MUMBAI: About 59% samples of the newly identified and infectious Indian variant of SARS-CoV-2 called B.1.617 have been found in Maharashtra, although the double mutant strain is dominant only in selected districts and cities, not the entire state. Significantly, scientists have also found that both Covaxin and Covishield are able to protect against the strain.

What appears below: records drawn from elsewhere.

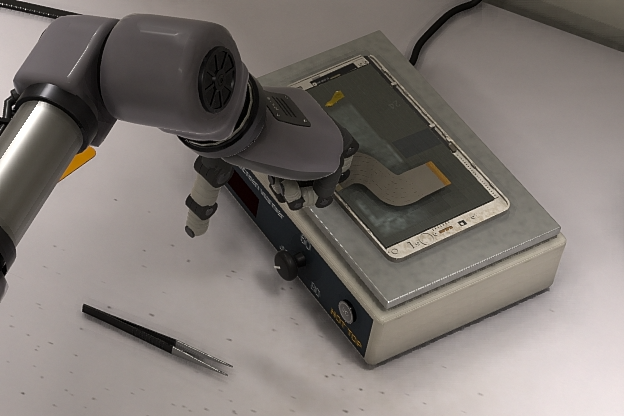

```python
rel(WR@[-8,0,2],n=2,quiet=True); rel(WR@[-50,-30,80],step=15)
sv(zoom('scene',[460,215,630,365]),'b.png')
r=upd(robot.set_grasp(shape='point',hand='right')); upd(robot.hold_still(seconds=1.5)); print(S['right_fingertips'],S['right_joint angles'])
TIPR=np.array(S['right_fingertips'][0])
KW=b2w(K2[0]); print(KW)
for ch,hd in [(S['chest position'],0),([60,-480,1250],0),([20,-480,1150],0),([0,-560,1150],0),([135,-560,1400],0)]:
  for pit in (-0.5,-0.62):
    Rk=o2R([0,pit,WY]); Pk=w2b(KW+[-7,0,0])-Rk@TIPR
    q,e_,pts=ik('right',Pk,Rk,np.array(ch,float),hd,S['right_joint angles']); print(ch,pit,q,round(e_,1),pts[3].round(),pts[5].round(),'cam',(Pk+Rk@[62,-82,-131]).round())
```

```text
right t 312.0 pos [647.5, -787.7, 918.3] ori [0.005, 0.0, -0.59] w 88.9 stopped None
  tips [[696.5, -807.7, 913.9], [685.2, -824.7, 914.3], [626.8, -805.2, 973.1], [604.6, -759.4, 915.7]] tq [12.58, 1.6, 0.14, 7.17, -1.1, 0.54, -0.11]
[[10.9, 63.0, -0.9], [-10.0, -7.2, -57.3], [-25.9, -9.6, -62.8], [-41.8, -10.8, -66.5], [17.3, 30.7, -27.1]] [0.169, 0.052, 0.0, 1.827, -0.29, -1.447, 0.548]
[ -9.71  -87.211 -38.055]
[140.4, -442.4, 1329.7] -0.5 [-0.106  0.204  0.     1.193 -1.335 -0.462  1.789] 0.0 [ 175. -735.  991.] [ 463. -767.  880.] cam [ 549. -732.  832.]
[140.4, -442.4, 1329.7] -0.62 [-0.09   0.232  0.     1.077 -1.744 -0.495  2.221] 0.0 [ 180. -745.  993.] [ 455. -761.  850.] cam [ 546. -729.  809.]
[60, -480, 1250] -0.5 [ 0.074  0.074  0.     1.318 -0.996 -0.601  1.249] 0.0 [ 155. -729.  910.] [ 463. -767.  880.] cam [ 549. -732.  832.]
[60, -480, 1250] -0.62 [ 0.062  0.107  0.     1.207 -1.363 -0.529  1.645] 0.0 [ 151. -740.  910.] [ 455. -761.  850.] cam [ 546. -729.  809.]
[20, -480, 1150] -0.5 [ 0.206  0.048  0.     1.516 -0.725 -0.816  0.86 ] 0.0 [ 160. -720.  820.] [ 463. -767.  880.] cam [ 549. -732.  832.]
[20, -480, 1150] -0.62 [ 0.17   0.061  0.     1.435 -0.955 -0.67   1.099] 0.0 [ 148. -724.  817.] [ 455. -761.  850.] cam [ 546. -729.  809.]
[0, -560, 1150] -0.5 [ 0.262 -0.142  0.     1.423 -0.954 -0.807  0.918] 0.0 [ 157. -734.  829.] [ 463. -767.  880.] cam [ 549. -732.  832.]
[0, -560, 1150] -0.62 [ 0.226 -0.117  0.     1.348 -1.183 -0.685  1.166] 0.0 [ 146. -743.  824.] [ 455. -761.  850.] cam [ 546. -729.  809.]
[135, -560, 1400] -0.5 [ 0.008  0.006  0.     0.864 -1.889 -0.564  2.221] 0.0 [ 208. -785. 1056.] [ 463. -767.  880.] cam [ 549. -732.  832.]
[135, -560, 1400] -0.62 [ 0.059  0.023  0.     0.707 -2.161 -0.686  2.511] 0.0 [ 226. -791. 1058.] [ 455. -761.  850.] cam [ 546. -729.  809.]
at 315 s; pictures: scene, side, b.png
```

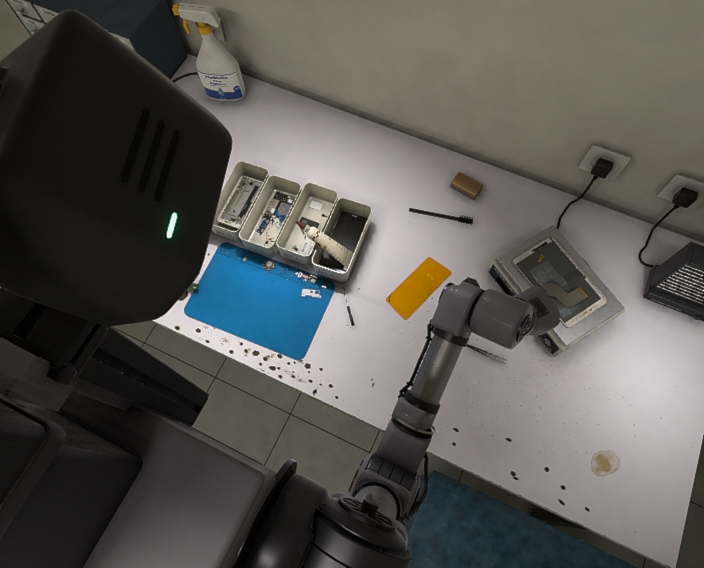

Speaking at a webinar on “Genome sequencing of Sars-Cov-19” on Friday, Dr Sujeet Kumar Singh, director of the National Centre for Disease Control, said a total of 15,133 samples have been sequenced by the 10 INSACOG laboratories, of which 1,196 had the UK variant, 728 had the B.1.617 or Indian mutation, and 29 had the South African variant. Of the 728 samples with the Indian variant, 427 were found in Maharashtra, 124 in West Bengal, 75 in Delhi and 53 in MP, among others. However, nearly 1,200 samples had the UK mutation, of which 543 were in Punjab, followed by 124 in Delhi. Maharashtra had the UK mutation in 29 samples.
Virologist Dr Shahid Jameel, who is the chairperson of INSACOG, said that the Centre for Cellular and Molecular Biology (CCMB), Hyderabad, has found through a study of vaccinated individuals that vaccines can protect against the Indian variant. “Sera from Covishield and Covaxin are able to protect against B.1.617. Although more tests have to be done, this is some early good news coming in,” he said.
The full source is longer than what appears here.